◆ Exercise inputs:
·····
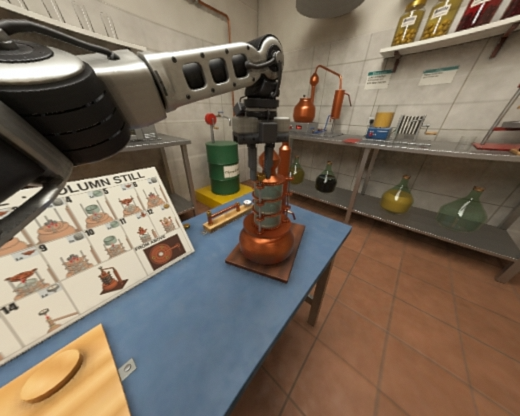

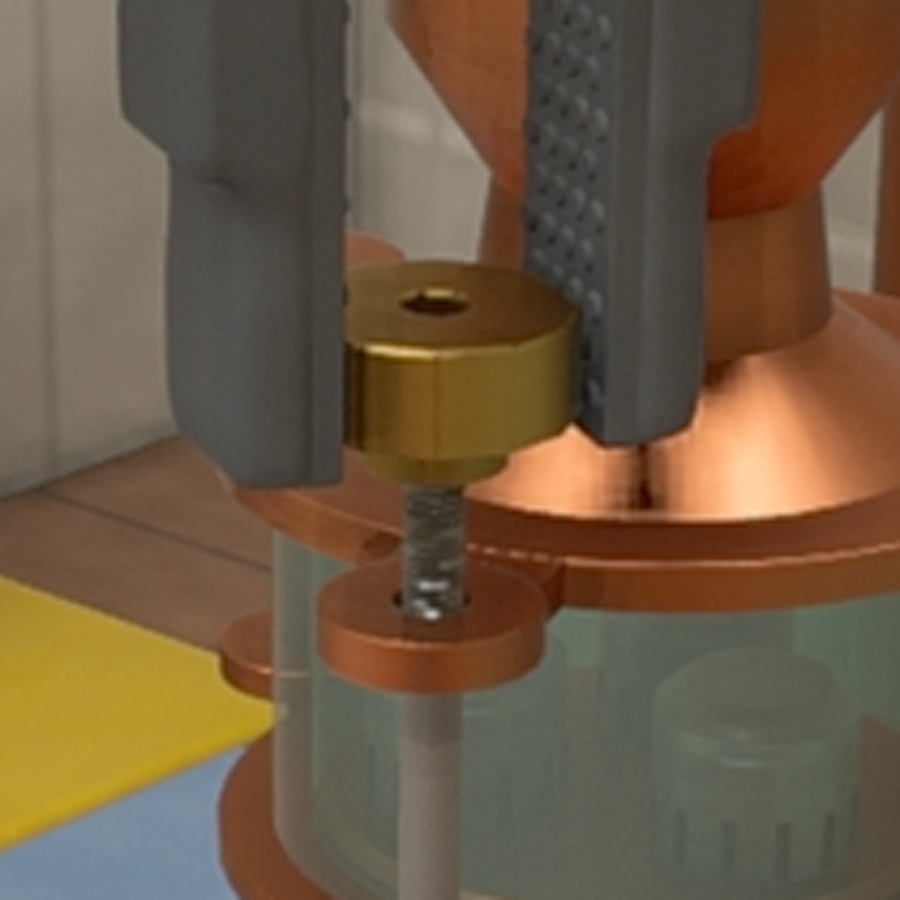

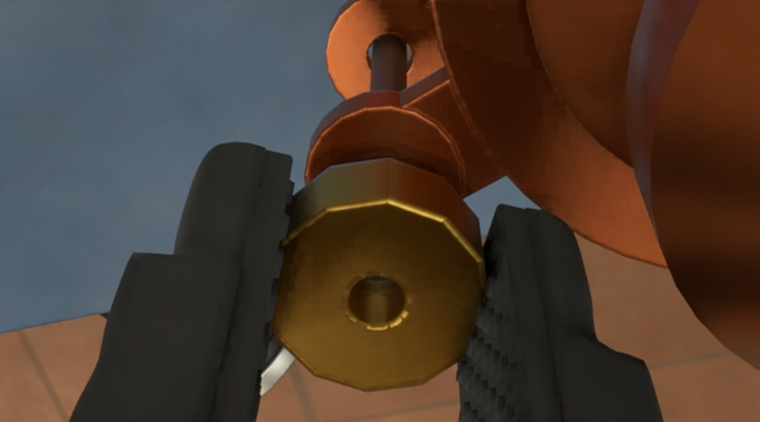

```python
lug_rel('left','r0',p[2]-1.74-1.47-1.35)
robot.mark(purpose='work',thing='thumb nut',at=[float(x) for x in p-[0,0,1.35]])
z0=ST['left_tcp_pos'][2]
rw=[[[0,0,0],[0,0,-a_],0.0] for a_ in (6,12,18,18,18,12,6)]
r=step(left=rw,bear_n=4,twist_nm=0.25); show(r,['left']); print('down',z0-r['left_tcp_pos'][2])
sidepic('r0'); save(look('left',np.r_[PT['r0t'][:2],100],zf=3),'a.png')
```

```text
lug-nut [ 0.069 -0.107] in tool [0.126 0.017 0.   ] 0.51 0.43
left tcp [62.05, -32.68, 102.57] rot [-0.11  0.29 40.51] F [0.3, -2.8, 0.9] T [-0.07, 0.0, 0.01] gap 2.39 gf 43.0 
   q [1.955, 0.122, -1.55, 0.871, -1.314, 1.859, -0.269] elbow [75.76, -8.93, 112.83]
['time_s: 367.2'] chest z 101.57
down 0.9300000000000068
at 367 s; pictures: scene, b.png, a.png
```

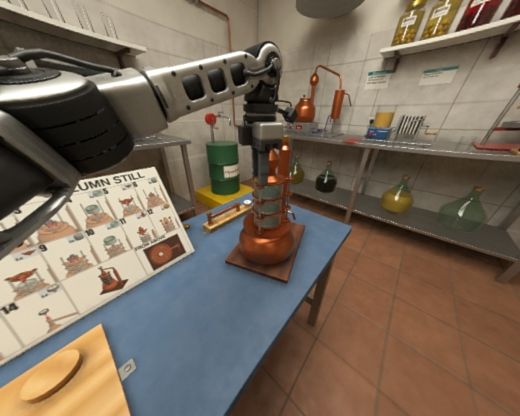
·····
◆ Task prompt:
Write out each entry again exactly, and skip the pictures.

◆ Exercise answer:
```python
lug_rel('left','r0',p[2]-1.74-1.47-1.35)
robot.mark(purpose='work',thing='thumb nut',at=[float(x) for x in p-[0,0,1.35]])
z0=ST['left_tcp_pos'][2]
rw=[[[0,0,0],[0,0,-a_],0.0] for a_ in (6,12,18,18,18,12,6)]
r=step(left=rw,bear_n=4,twist_nm=0.25); show(r,['left']); print('down',z0-r['left_tcp_pos'][2])
sidepic('r0'); save(look('left',np.r_[PT['r0t'][:2],100],zf=3),'a.png')
```

```text
lug-nut [ 0.069 -0.107] in tool [0.126 0.017 0.   ] 0.51 0.43
left tcp [62.05, -32.68, 102.57] rot [-0.11  0.29 40.51] F [0.3, -2.8, 0.9] T [-0.07, 0.0, 0.01] gap 2.39 gf 43.0 
   q [1.955, 0.122, -1.55, 0.871, -1.314, 1.859, -0.269] elbow [75.76, -8.93, 112.83]
['time_s: 367.2'] chest z 101.57
down 0.9300000000000068
at 367 s; pictures: scene, b.png, a.png
```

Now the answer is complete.